As we grow older, our digestive system undergoes various changes – gut muscles tend to weaken, whilst levels of good bacteria in the intestines decrease. This, combined with dietary and lifestyle changes, can leave us more susceptible to a number of digestive complaints.
However, there are plenty of small steps that can be taken in order to maintain good gut health. This week, we take a look at some of the factors responsible for a decline in gut health (below) – next week, some expert tips on maintaining digestive health in older age.
DIET AND EXERCISE:
As we get older, we tend to consume less dietary fibre – the indigestible carbohydrates found in plant foods such as fruit, vegetables and wheat.

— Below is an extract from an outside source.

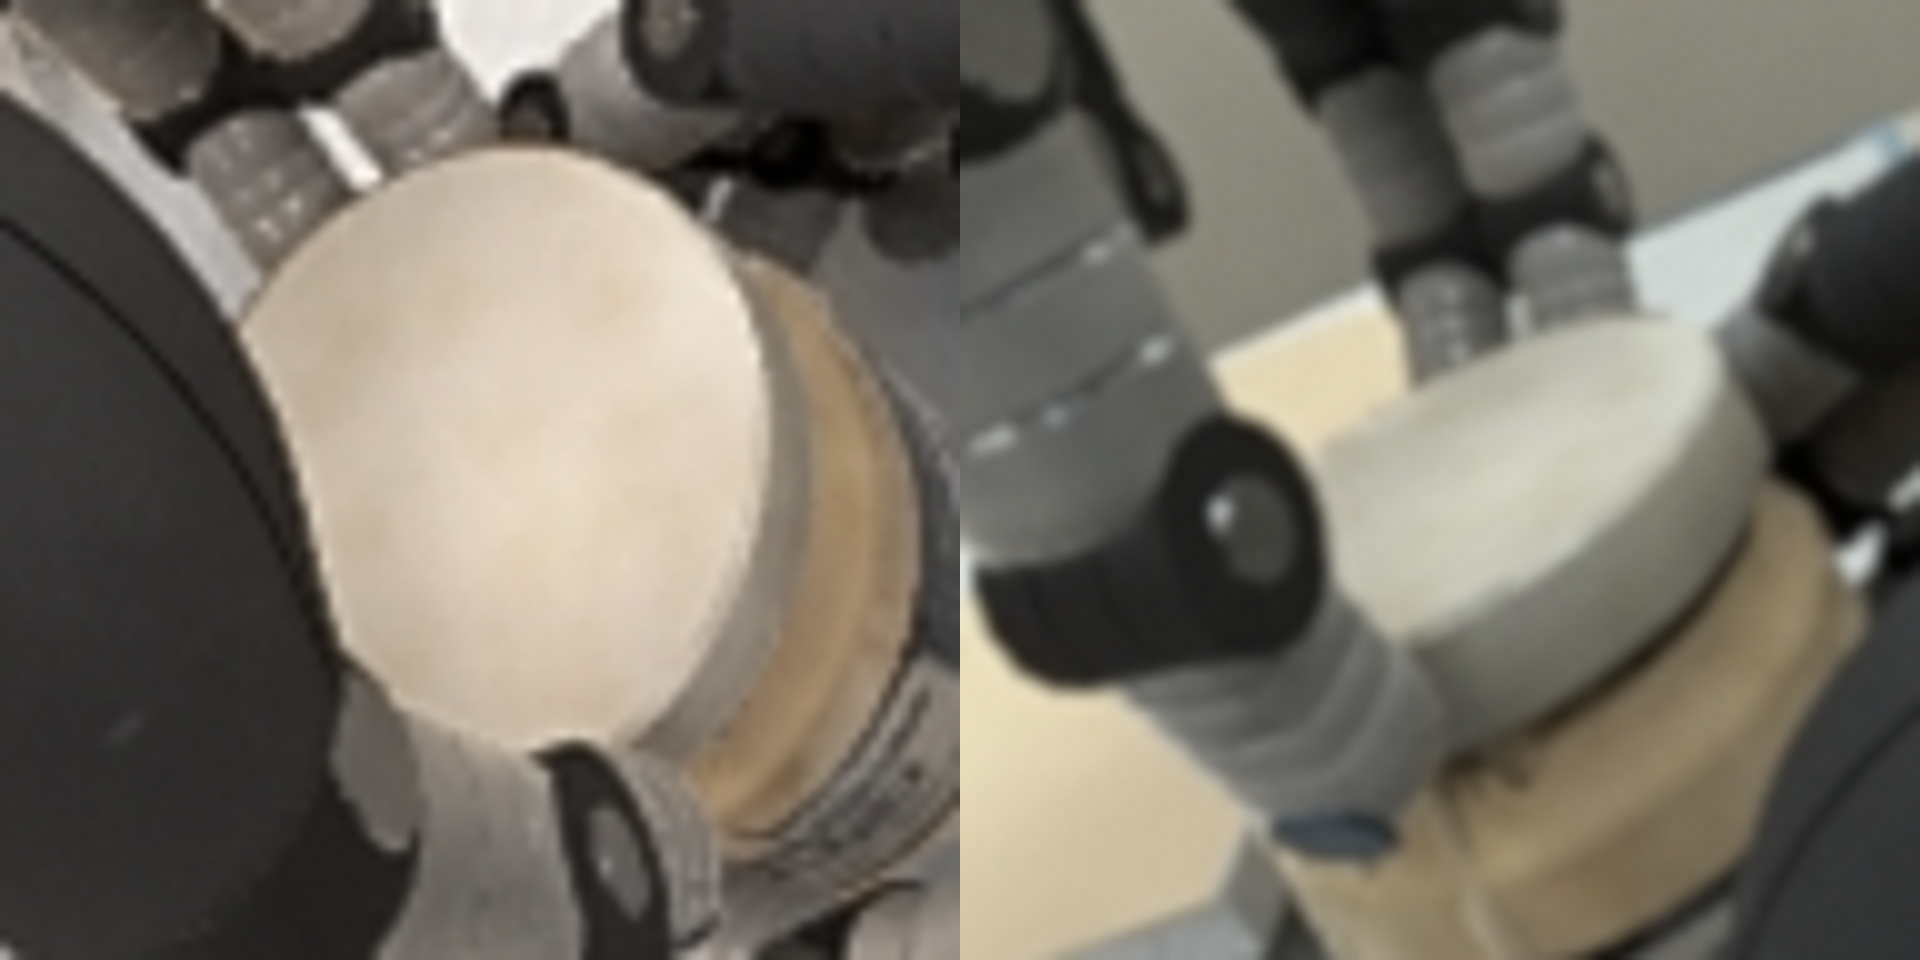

Dietary fibre aids digestion by helping to move food through the gut, absorbing water and thus softening stools.
When intake of dietary fibre is low, stools can become dry and hardened, making them much more difficult to pass – a condition commonly known as constipation.
Furthermore, exercise levels tend to decline with age. For a healthy gut, it is important to maintain a healthy weight – obesity is a known risk factor for a number of digestive conditions including heartburn and piles.
Ageing can affect our digestive system in a number of ways. Intestinal muscles can lose power (either naturally or as a side effect of medication), which can lead to constipation.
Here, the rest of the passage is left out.